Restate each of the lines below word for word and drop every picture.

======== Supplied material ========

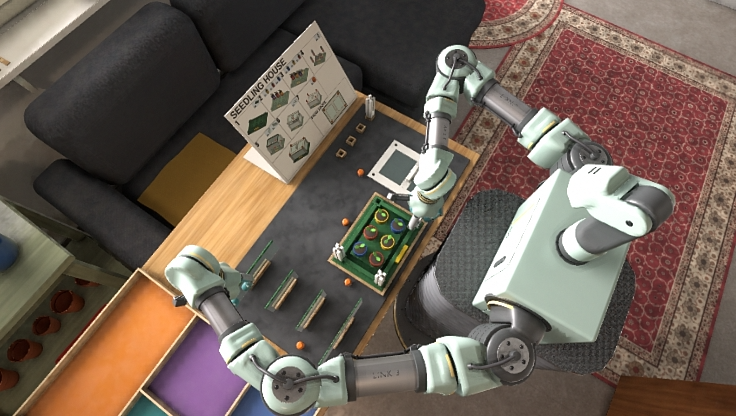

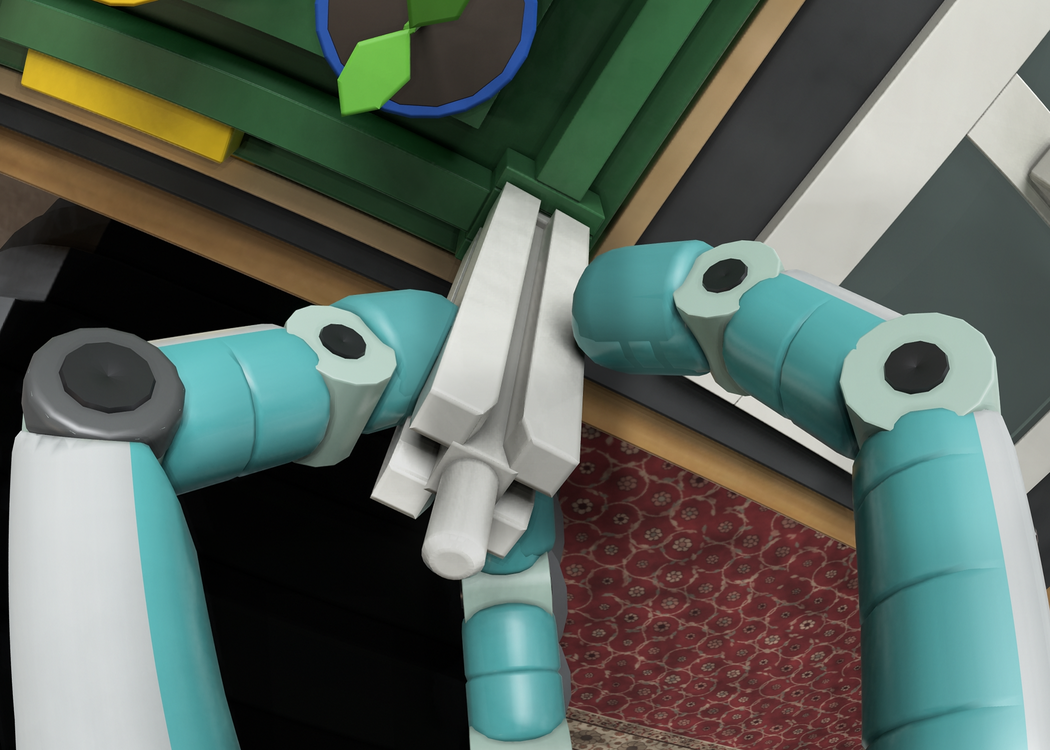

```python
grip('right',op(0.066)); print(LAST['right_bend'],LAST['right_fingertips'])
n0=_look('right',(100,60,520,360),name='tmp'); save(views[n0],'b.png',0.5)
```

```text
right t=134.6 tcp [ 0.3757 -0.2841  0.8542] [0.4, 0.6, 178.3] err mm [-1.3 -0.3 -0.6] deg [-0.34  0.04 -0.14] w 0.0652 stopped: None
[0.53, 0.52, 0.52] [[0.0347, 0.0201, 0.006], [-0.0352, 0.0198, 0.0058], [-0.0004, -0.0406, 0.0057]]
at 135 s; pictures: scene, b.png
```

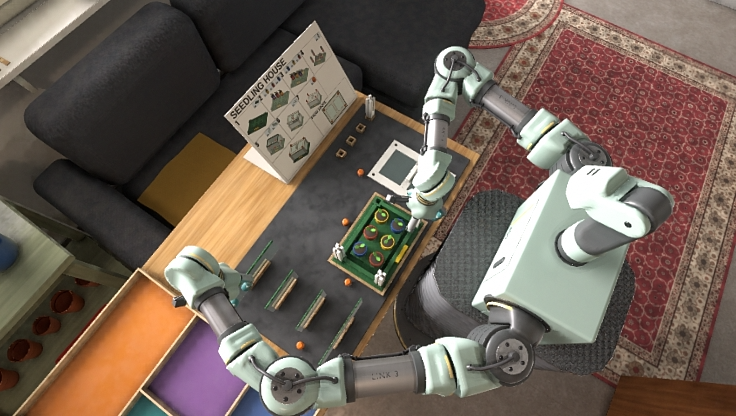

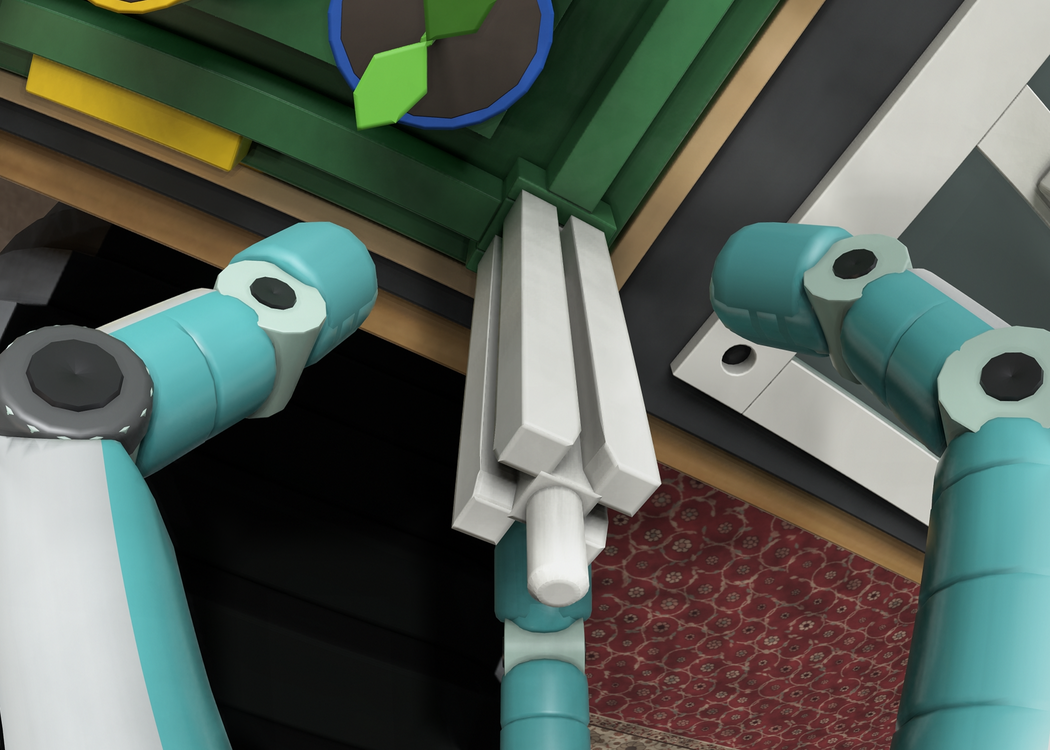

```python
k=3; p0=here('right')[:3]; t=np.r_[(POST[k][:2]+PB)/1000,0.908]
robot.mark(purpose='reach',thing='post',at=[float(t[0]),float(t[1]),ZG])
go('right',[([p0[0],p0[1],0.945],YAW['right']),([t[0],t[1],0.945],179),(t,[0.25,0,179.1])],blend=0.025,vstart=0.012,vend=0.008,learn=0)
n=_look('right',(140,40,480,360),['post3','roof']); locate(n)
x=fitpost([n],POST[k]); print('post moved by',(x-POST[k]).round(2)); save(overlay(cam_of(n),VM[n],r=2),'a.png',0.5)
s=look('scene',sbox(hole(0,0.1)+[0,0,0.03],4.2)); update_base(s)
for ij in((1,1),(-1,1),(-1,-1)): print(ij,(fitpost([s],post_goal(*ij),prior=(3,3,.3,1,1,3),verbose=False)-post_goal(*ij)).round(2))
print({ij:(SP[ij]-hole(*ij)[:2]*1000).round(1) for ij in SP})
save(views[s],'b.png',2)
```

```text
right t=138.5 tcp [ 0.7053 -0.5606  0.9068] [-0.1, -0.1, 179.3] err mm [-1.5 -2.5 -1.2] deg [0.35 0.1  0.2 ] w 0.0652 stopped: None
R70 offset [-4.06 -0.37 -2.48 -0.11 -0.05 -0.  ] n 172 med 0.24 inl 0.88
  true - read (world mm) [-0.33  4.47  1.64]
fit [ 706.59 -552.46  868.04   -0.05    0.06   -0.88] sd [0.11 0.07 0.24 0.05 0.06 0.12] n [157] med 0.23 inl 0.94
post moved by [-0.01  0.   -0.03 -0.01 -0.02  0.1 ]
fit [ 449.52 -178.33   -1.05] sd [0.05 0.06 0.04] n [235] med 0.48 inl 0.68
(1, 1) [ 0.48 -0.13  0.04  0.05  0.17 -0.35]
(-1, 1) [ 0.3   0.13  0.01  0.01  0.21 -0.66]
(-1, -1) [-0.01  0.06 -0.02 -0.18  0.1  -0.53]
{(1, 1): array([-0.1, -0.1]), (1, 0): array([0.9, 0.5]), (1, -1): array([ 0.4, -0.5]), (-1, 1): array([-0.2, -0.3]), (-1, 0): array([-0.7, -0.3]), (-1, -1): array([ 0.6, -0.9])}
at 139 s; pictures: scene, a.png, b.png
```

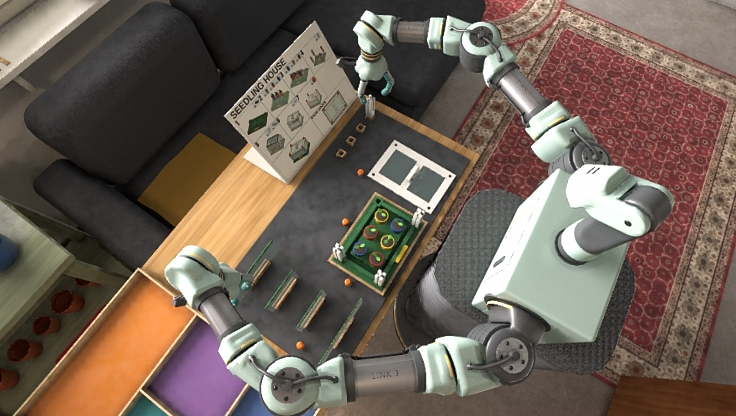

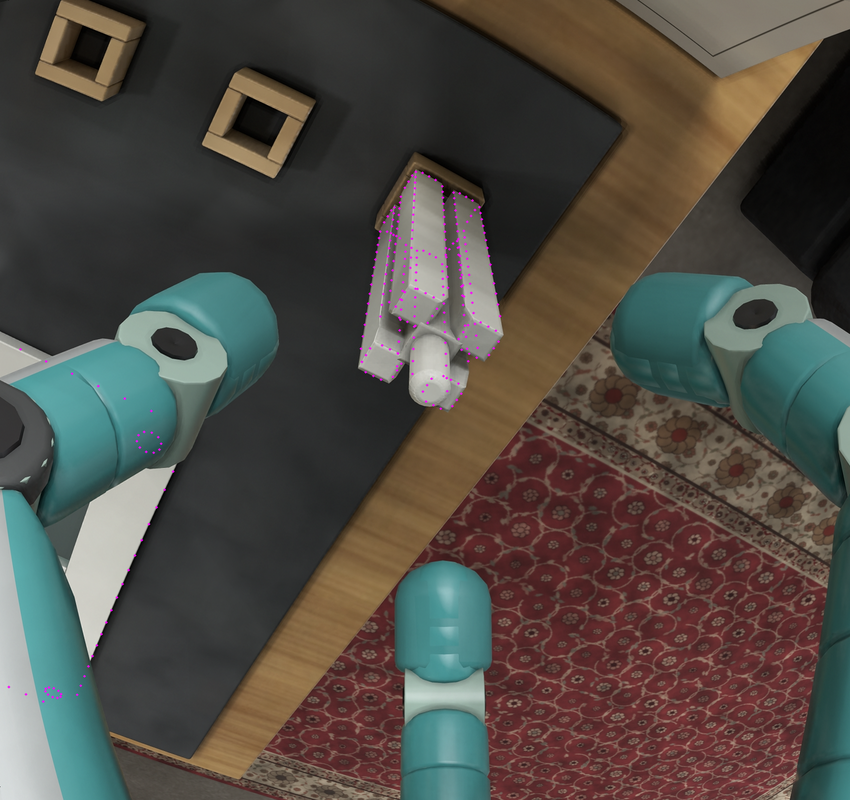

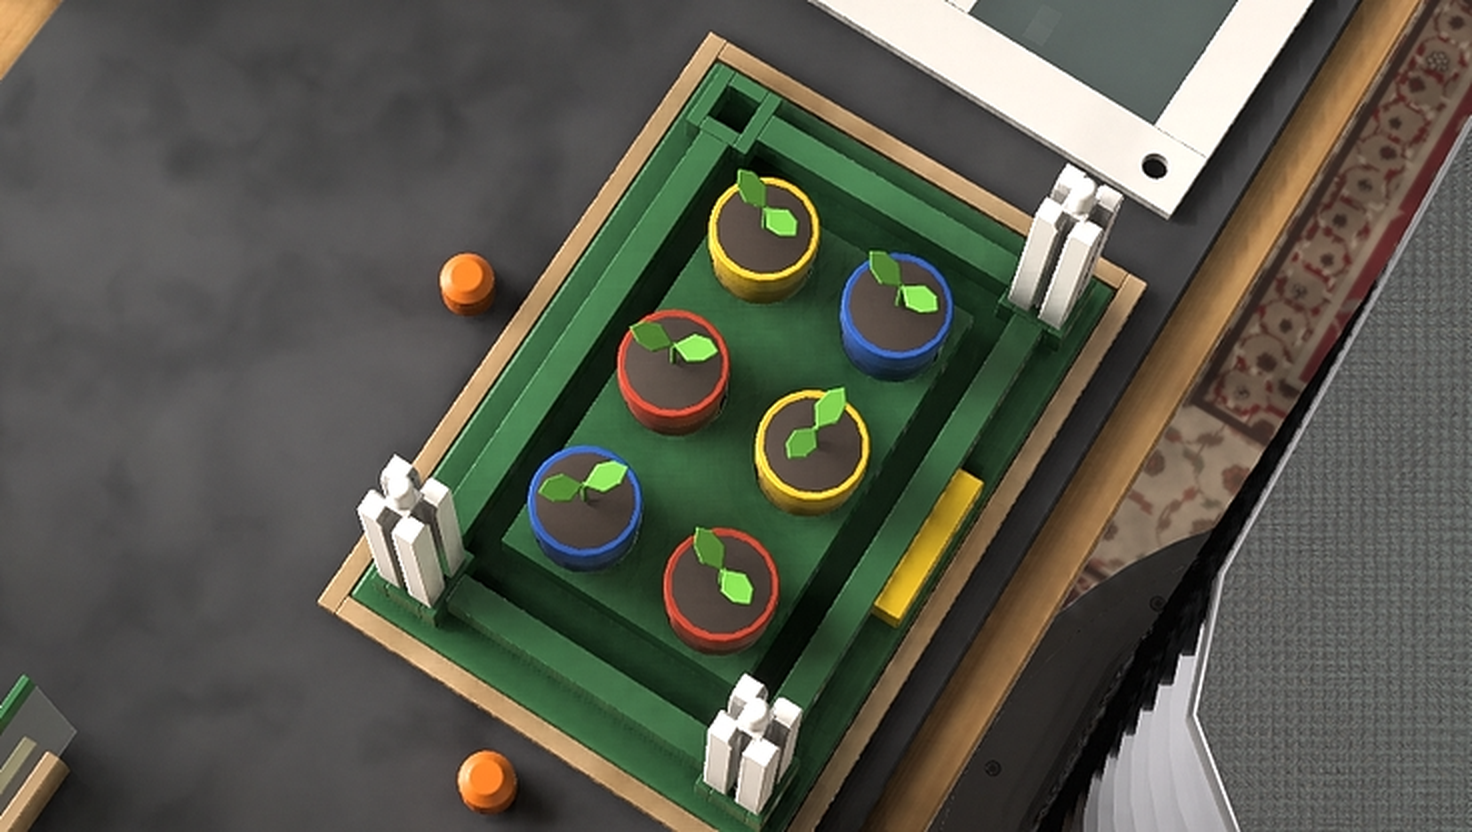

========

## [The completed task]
```python
grip('right',op(0.066)); print(LAST['right_bend'],LAST['right_fingertips'])
n0=_look('right',(100,60,520,360),name='tmp'); save(views[n0],'b.png',0.5)
```

```text
right t=134.6 tcp [ 0.3757 -0.2841  0.8542] [0.4, 0.6, 178.3] err mm [-1.3 -0.3 -0.6] deg [-0.34  0.04 -0.14] w 0.0652 stopped: None
[0.53, 0.52, 0.52] [[0.0347, 0.0201, 0.006], [-0.0352, 0.0198, 0.0058], [-0.0004, -0.0406, 0.0057]]
at 135 s; pictures: scene, b.png
```



```python
k=3; p0=here('right')[:3]; t=np.r_[(POST[k][:2]+PB)/1000,0.908]
robot.mark(purpose='reach',thing='post',at=[float(t[0]),float(t[1]),ZG])
go('right',[([p0[0],p0[1],0.945],YAW['right']),([t[0],t[1],0.945],179),(t,[0.25,0,179.1])],blend=0.025,vstart=0.012,vend=0.008,learn=0)
n=_look('right',(140,40,480,360),['post3','roof']); locate(n)
x=fitpost([n],POST[k]); print('post moved by',(x-POST[k]).round(2)); save(overlay(cam_of(n),VM[n],r=2),'a.png',0.5)
s=look('scene',sbox(hole(0,0.1)+[0,0,0.03],4.2)); update_base(s)
for ij in((1,1),(-1,1),(-1,-1)): print(ij,(fitpost([s],post_goal(*ij),prior=(3,3,.3,1,1,3),verbose=False)-post_goal(*ij)).round(2))
print({ij:(SP[ij]-hole(*ij)[:2]*1000).round(1) for ij in SP})
save(views[s],'b.png',2)
```

```text
right t=138.5 tcp [ 0.7053 -0.5606  0.9068] [-0.1, -0.1, 179.3] err mm [-1.5 -2.5 -1.2] deg [0.35 0.1  0.2 ] w 0.0652 stopped: None
R70 offset [-4.06 -0.37 -2.48 -0.11 -0.05 -0.  ] n 172 med 0.24 inl 0.88
  true - read (world mm) [-0.33  4.47  1.64]
fit [ 706.59 -552.46  868.04   -0.05    0.06   -0.88] sd [0.11 0.07 0.24 0.05 0.06 0.12] n [157] med 0.23 inl 0.94
post moved by [-0.01  0.   -0.03 -0.01 -0.02  0.1 ]
fit [ 449.52 -178.33   -1.05] sd [0.05 0.06 0.04] n [235] med 0.48 inl 0.68
(1, 1) [ 0.48 -0.13  0.04  0.05  0.17 -0.35]
(-1, 1) [ 0.3   0.13  0.01  0.01  0.21 -0.66]
(-1, -1) [-0.01  0.06 -0.02 -0.18  0.1  -0.53]
{(1, 1): array([-0.1, -0.1]), (1, 0): array([0.9, 0.5]), (1, -1): array([ 0.4, -0.5]), (-1, 1): array([-0.2, -0.3]), (-1, 0): array([-0.7, -0.3]), (-1, -1): array([ 0.6, -0.9])}
at 139 s; pictures: scene, a.png, b.png
```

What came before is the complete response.